Day 4, in response to energy diving southeastward through the Great Plains, a 1014mb low forms in the Lower Mississippi Valley, which deepens considerably into a strong 990's low into Ohio on Day 5.

Day 4 MSLP
http://cyclone.plymouth.edu/cgi-bin/gen ... &cu=latest

Day 5 MSLP
http://cyclone.plymouth.edu/cgi-bin/gen ... &cu=latest

Day 5 500mb heights - closed 500mb (at 5396DM) over SE MO -
http://cyclone.plymouth.edu/cgi-bin/gen ... &cu=latest

Here's what quite scary ... The EURO is indicating QUITE A MOISTURE INFLUX into areas EAST of the Appalachain Mountains along with a VERY STRONG LLJ (at 850mb) with a jet maxima of almost 65 kts at 5,000 ft.

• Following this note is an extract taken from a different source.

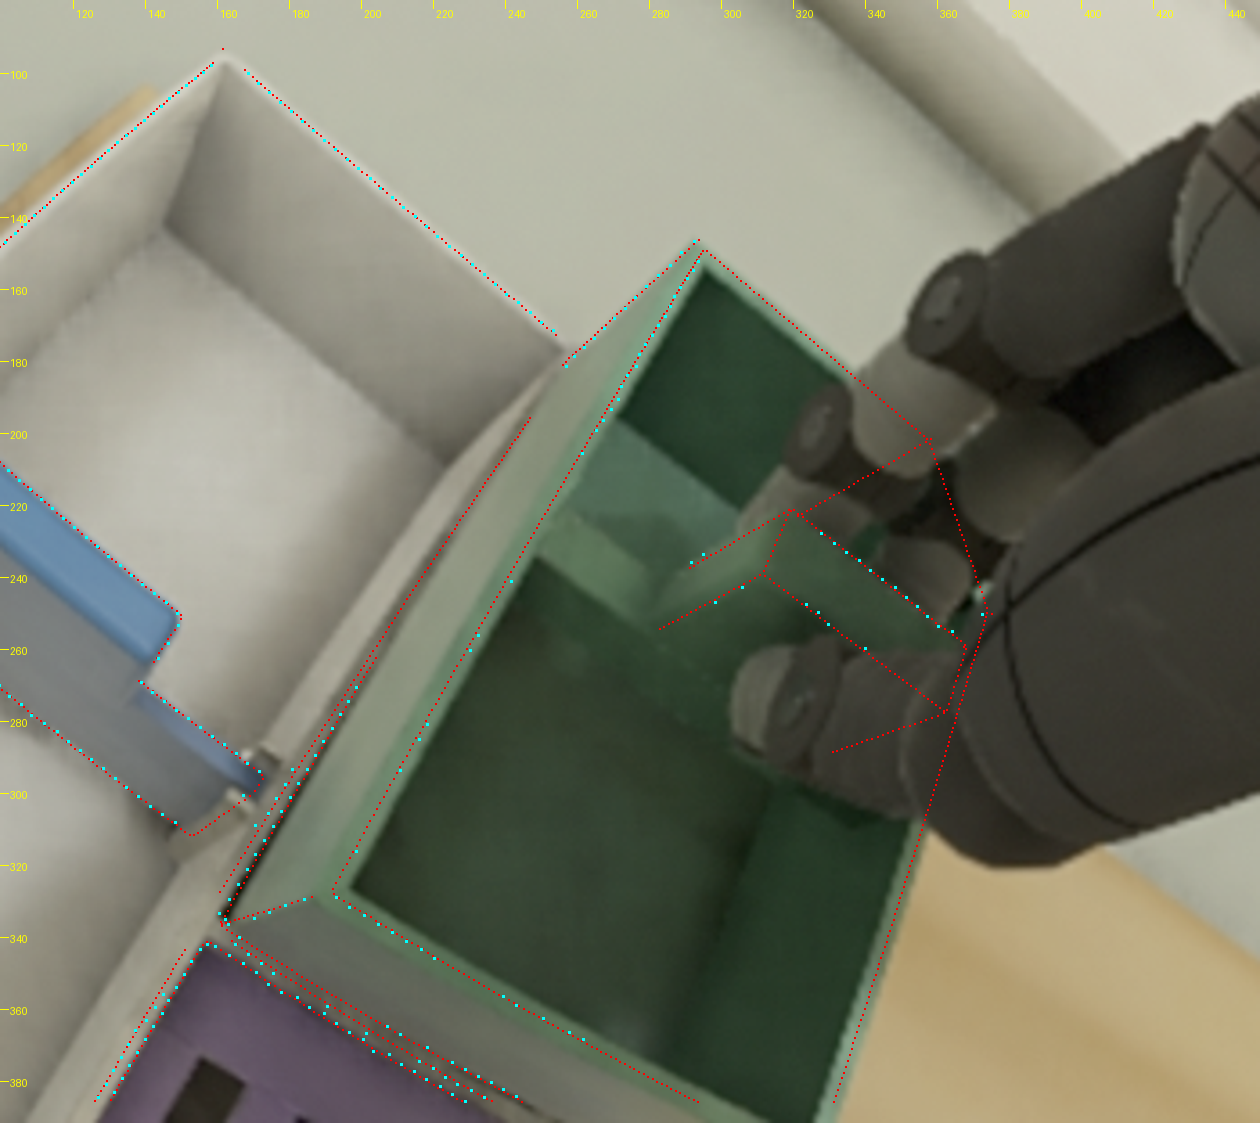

At 500mb, 15,000 ft ... a strong maxima centered near GSP from the south at 72 kts. And finally at 200mb (Jet Stream Level) SW winds with a large area of 100kt plus winds with a maxima of 129 kts over TLH. Also notice the upper level divergence over the Carolinas northward into the Mid-Atlantic region. The setup is literally SCREAMING potential for severe weather IF the EURO verifies. Here's the best summation ... expect a large squall line to develop with a potential for supercell thunderstorms and an isolated tornado or two just ahead of the squall line. The highest risk areas in this outlook would be from AL/GA to the Carolinas and into the Mid-Atlantic States.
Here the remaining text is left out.